I'm pretty disgusted about this topic since two friends of mine have died of heart attacks recently. One died a couple weeks ago and the other died just last night (after suffering a stroke a month earlier). Both friends were in their 50's.
The health care system in the United States is an over-priced, immoral mess. It really isn't a health care system as much as it is an asset class for investors. This is essentially why most of the problems are left un-fixed. Too many people are making a fortune off the situation, and not just in the United States either. People from across the globe are in on this orgy of greed. Lobbyists put a whole lot of pressure on our "lawmakers" to keep the current system in place and keep that gravy train rolling. There are so many sacred cows being protected in this screwed up, greedy arrangement.
We do not have a "free market" health care system. It is a form of socialized medicine; it's just the world's most absurd form of socialized medicine. Free market businesses will advertise prices up front and compete directly against other businesses in the same field on the ratio of price versus quality of good and services delivered. Virtually nothing in our health care system operates like that. Hell, the same hospital or clinic may charge wildly different prices to two different patients for the same exact procedure. That's even if the same patients have the same exact kind of insurance coverage, income, etc. America's "free market" health care "businesses" get to take America's taxpayers for a ride AND they get to price gouge the patients. It's the world's most lucrative arrangement of double dipping.
Not that I would actually want this to happen, but if we eliminated all forms of government funding to America's health care system, making hospitals, clinics, drug companies and others in the health care food chain survive based only on what was in a patient's wallet, you would see a bunch of hospitals close immediately. You would see a lot of "for sale" signs on all those mansions built around the hospitals too. That's what would happen with a purely free market health care system.

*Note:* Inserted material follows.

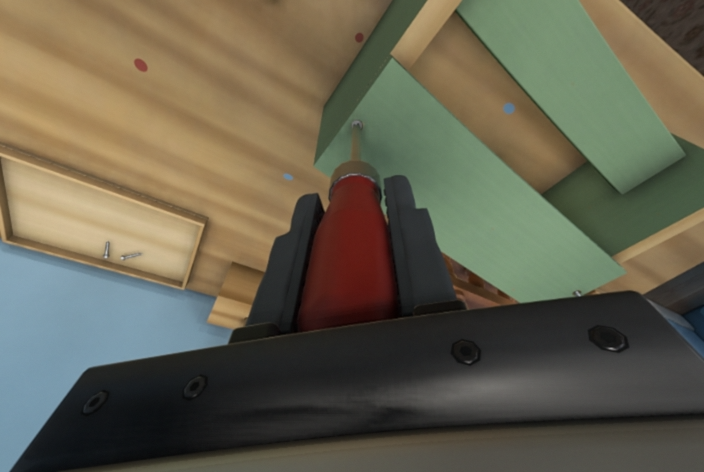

I always have to laugh at the "rationing" comment people often make when defending America's current "free market" health care system. "Oh, you don't want rationing! That's what you get with socialized medicine!" News flash: we already have health care rationing in this country. It's called the "I can't afford to go to a ****ing doctor" and "I can't afford the ****king treatment" form of rationing.

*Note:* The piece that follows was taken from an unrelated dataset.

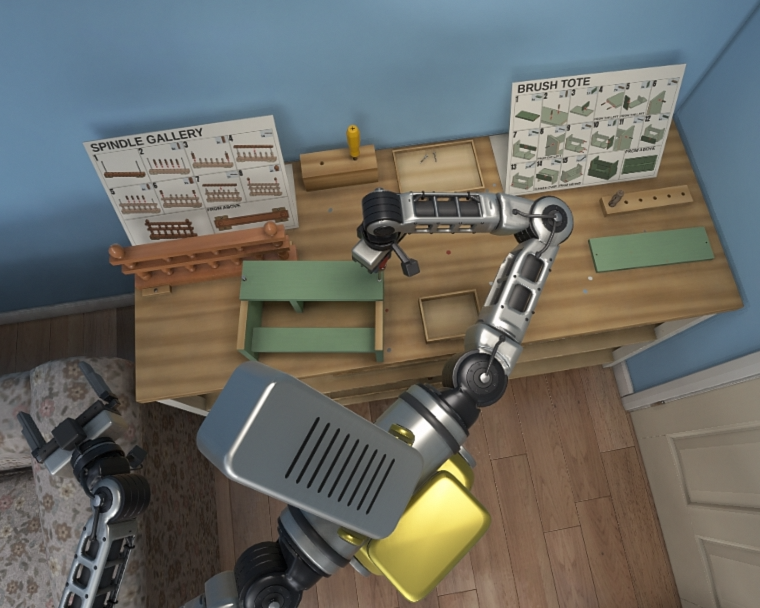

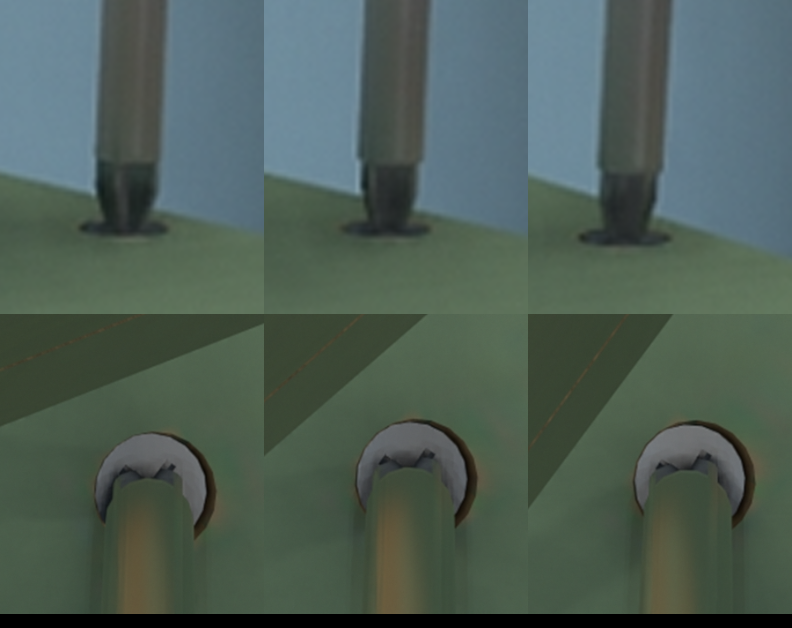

Tens of millions of Americans don't see a doctor at all. They're just praying to never get ill, playing health care roulette. Medical bills are the #1 cause of personal bankruptcy. And thanks to newer laws passed by our elected officials, personal bankruptcy won't eliminate all forms of medical debt. Others who do want to see a doctor cannot do so because there is a big shortage of traditional, general practice family doctors. There's more money to be made being a specialist. And when someone finishes medical school with $250,000 or more in college debt there is pressure to go for those big bucks. So preventive care in America is a joke. There's more money to be made in reacting to disaster by delivering expensive treatments. Hospitals make more money from treating heart disease, cancer and diabetes rather than preventing those conditions.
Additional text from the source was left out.